PSG-Bayern : «Paris a franchi un palier», estime Alain Cayzac

L’ancien président du club parisien, déçu de la défaite en finale de la Ligue des champions contre le Bayern Munich, pense que le PSG fait désormais partie des grands d’Europe.

 Parc des Princes (Paris XVIe), le 7 novembre 2015. Alain Cayzac et Nasser Al-Khelaïfi (de dos).
Parc des Princes (Paris XVIe), le 7 novembre 2015. Alain Cayzac et Nasser Al-Khelaïfi (de dos). LP

Alain Cayzac, l'ancien président du PSG (2006-2008), en vacances dans le Lot, a assisté devant son écran de télévision à la défaite (1-0) des joueurs de Thomas Tuchel en finale de la Ligue des champions contre le Bayern Munich. Malgré le goût amer laissé par cet échec, l'ex-dirigeant voit en cette épopée jusqu'en finale les prémices des succès futurs.
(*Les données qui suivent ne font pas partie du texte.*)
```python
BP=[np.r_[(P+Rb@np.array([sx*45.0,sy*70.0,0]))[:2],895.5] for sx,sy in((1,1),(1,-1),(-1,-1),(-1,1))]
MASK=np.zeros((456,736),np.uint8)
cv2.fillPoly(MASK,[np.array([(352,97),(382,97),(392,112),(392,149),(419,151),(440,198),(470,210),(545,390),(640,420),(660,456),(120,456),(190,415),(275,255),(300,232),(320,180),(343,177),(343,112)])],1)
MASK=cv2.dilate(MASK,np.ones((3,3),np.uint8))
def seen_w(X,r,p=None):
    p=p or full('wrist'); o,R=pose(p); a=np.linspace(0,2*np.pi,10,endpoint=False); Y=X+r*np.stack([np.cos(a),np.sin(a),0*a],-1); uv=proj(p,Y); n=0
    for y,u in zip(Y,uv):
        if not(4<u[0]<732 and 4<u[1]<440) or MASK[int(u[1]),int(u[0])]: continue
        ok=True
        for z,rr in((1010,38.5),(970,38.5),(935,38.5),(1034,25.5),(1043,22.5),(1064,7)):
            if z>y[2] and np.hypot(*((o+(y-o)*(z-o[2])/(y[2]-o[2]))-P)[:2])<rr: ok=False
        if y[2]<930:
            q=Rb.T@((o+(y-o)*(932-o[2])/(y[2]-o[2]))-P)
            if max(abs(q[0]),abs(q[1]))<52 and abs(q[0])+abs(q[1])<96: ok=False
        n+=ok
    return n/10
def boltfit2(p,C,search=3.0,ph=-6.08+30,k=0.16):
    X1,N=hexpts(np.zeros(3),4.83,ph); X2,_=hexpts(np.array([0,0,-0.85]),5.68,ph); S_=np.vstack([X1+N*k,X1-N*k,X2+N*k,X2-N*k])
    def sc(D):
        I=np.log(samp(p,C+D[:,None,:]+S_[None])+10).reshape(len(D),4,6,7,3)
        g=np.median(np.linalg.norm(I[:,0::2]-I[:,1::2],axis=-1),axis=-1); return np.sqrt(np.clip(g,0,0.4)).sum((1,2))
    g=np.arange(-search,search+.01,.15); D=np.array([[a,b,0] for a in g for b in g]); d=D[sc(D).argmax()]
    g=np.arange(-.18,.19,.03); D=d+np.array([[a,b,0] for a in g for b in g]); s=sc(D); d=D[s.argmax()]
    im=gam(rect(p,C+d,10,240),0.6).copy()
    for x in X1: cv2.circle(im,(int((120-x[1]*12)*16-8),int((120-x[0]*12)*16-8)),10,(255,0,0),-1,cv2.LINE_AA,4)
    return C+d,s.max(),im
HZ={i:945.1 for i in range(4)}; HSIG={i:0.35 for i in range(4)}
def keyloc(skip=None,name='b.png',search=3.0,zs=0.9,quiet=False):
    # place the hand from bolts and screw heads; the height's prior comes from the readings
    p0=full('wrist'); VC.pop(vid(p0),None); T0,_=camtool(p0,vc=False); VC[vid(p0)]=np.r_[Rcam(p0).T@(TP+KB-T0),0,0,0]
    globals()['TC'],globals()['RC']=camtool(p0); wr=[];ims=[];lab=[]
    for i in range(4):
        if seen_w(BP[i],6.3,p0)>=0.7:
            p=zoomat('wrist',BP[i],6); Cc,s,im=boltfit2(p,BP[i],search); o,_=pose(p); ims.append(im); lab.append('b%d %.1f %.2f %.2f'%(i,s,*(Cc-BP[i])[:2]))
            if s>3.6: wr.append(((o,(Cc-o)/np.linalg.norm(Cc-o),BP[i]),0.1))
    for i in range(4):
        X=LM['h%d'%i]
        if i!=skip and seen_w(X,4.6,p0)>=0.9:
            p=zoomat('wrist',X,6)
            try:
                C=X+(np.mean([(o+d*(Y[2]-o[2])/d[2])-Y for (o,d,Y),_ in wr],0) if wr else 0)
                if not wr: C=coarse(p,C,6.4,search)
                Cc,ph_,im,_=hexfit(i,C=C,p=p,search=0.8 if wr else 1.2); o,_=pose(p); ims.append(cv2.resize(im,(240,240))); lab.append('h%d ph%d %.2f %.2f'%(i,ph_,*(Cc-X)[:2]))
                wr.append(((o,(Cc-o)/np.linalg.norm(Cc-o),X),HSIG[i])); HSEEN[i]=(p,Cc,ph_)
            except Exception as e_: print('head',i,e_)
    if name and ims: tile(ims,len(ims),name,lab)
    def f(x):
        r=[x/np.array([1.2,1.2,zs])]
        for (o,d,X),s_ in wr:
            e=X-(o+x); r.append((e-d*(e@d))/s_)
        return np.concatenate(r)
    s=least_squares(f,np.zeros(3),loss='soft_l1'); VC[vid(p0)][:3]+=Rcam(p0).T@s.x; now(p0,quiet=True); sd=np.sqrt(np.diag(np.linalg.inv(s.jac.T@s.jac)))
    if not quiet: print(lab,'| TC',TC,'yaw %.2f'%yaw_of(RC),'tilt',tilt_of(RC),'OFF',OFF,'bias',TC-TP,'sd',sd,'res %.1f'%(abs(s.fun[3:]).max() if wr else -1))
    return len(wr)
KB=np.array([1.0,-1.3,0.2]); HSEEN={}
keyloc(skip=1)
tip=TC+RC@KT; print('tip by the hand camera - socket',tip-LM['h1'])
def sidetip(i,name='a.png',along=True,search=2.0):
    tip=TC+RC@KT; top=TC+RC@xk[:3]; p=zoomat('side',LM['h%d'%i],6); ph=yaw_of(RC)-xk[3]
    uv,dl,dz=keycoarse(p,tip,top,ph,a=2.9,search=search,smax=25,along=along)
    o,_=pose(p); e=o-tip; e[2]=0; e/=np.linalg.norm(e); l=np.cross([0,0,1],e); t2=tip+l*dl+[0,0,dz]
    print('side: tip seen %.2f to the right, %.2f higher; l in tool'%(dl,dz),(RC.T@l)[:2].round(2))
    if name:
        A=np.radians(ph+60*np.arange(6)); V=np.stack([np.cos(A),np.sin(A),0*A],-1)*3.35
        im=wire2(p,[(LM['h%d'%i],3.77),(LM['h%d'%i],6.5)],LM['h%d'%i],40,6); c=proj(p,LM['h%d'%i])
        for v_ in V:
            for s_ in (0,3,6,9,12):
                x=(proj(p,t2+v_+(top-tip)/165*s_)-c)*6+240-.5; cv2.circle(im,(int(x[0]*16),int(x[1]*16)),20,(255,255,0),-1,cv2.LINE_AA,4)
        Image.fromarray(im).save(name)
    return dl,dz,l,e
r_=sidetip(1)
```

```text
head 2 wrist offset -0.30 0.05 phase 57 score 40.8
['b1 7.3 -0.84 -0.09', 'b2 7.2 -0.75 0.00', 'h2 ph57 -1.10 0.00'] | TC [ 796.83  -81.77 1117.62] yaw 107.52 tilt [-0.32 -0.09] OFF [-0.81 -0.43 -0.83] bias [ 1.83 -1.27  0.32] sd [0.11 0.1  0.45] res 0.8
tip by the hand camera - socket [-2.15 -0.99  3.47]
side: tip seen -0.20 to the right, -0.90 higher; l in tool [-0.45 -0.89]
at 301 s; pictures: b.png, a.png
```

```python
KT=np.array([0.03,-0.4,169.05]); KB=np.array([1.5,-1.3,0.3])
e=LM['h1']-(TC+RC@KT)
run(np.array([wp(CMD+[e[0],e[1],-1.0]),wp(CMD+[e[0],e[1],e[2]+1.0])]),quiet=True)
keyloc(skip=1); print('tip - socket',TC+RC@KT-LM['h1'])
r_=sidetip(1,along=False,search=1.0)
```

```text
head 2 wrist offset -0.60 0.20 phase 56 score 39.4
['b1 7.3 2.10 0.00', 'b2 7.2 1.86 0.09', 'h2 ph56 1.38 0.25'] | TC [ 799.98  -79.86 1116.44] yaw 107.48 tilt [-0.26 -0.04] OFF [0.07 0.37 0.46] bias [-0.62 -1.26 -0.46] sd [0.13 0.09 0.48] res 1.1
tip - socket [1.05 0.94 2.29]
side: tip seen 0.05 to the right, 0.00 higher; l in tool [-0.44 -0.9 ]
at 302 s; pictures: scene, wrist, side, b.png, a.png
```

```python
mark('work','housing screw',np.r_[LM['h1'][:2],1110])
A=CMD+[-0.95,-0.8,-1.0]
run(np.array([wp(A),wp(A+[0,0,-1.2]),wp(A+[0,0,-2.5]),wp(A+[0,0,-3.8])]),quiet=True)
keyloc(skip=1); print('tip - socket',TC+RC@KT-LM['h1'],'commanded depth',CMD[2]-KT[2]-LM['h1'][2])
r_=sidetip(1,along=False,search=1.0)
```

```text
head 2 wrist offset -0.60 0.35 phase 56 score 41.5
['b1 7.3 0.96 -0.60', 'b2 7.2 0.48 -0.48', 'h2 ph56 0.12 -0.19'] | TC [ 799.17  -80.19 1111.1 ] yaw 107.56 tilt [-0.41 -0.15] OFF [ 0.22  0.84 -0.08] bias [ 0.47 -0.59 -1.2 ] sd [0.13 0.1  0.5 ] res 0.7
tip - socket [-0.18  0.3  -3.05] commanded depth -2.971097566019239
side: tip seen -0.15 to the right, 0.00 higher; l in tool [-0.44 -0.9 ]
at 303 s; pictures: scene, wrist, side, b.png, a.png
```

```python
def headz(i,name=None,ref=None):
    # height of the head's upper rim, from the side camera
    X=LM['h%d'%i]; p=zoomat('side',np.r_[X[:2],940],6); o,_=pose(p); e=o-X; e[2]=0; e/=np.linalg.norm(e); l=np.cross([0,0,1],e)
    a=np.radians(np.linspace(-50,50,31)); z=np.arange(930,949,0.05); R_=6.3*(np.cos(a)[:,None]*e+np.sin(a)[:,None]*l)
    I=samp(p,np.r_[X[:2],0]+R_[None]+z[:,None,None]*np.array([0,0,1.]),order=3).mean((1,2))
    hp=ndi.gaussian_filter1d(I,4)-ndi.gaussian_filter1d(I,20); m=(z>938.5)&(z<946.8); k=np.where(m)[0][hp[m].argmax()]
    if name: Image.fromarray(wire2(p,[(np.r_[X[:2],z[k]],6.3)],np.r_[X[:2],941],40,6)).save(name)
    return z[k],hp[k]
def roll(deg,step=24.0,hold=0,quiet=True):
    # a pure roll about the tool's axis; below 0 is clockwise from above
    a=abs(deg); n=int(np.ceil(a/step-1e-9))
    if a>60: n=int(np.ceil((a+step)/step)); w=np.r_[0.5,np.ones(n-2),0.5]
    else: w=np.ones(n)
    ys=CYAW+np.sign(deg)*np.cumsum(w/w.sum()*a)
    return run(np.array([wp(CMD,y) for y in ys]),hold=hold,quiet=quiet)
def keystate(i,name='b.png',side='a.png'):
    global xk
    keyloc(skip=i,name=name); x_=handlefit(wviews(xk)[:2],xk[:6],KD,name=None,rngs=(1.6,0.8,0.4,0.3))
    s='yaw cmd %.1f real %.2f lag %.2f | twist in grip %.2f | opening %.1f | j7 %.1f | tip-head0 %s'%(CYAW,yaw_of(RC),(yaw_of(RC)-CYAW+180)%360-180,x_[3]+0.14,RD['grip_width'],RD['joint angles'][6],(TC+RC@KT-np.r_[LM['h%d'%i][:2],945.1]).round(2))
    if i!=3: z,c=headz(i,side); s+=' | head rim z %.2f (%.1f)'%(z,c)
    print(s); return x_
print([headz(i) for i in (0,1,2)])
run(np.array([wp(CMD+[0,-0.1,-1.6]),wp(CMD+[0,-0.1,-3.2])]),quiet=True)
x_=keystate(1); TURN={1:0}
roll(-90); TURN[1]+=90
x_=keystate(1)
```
Que retenez-vous de cette finale ?

ALAIN CAYZAC. Je suis forcément déçu mais c'est une victoire assez logique du Bayern. Les Allemands ont gagné aux points. Ce n'est pas un scandale. Bien sûr, le PSG aurait pu marquer mais dans l'ensemble, il n'y a pas grand-chose à dire.

Qu'a-t-il manqué au PSG ?

Neymar et Mbappé n'ont pas joué à 100 %. Neymar avait toujours deux ou trois adversaires sur le dos et Mbappé revenait de blessure et ça se voyait. C'était difficile dans ces conditions mais ce n'est pas la finale que je retiens. Le club a franchi un palier en arrivant à ce stade de la compétition.

Que doit-il améliorer ?

Il y a encore un peu de boulot mais on a vu de belles choses. On disait que l'attaque était bonne. La défense tient le choc aussi. Elle est solide. Kimpembe a été formidable et les milieux Herrera et Paredes sont très forts. Et surtout, il y a cet état d'esprit, cette joie de jouer ensemble. Maintenant, le club doit viser le dernier carré à chaque Ligue des champions, c'est devenu un très grand d'Europe.

Avez-vous vibré devant ces matchs à huis clos ?

Je dois dire que j'ai oublié qu'il n'y avait pas de spectateurs. J'étais dans le match et je le vivais aussi intensément qu'en temps normal. Bon, le résultat est décevant. Il n'y aura pas de petite coupe de champagne.